No debemos entrar en controversia con quienes sustentan teorías falsas. La controversia es inútil. Cristo nunca entró en discusiones. El arma empleada por el Redentor del mundo fue: "Escrito está". Adhirámonos a la palabra. Dejemos que el Señor Jesús y sus mensajeros den testimonio. Sabemos que su testimonio es verdadero.
Cristo preside todas las obras de su creación. Guió a los hijos de Israel en la columna de fuego, pues sus ojos ven el pasado, el presente y el futuro. El ha de ser reconocido y honrado por cuantos amen a Dios. Sus mandamientos han de ser la fuerza reguladora de la conducta de su pueblo.
El tentador se nos acerca con el supuesto de que Cristo ha trasladado su sitial de honor y poder a alguna región desconocida, y que los hombres ya no necesitan molestarse por más tiempo en exaltar su carácter y obedecer su ley. Añade que cada ser humano ha de ser su propia ley. Estos sofismas exaltan al yo y reducen a Dios a la nada. Destruyen el freno y las restricciones morales de la familia humana, y debilitan más y más la represión del vicio. El mundo no ama ni teme a Dios. Y quienes no temen ni aman a Dios pronto pierden el sentimiento del deber para con el prójimo. Están sin Dios y sin esperanza en el mundo.
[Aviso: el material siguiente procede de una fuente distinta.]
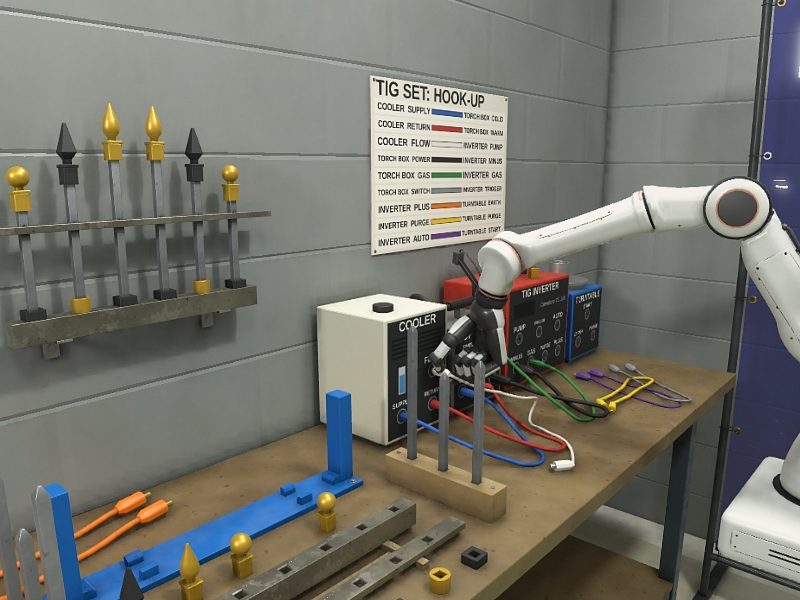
En grave riesgo se hallan los instructores que no incorporan la palabra de Dios en la obra de su vida, pues no tienen un conocimiento salvador ni de Dios ni de Cristo. Quienes no viven la verdad son los más propensos a inventar sofismas para ocupar el tiempo y absorber la atención que debieran dedicarse al estudio de la Palabra de Dios. Es para nosotros una terrible equivocación desdeñar el estudio de la Biblia para investigar teorías extraviadoras, y apartar la mente de las palabras de Cristo para dirigirla a falacias de invención humana.
No necesitamos enseñanzas imaginarias respecto a la personalidad de Dios. Lo que Dios quiere que conozcamos de él está revelado en su Palabra y en sus obras. Las bellezas de la naturaleza denotan su carácter y su poder como Creador. Ellas son el don que hizo al género humano para manifestar su poder y demostrar que él es un Dios de amor. Pero nadie está autorizado a decir que Dios en persona reside en una flor, en una hoja o en un árbol. Estas cosas son obra de Dios y revelan su amor a la humanidad.
Cristo es la perfecta revelación de Dios. Quienes deseen conocer a Dios han de estudiar la obra y enseñanzas de Cristo. A quienes lo reciban y crean en él, les da poder de llegar a ser hijos de Dios.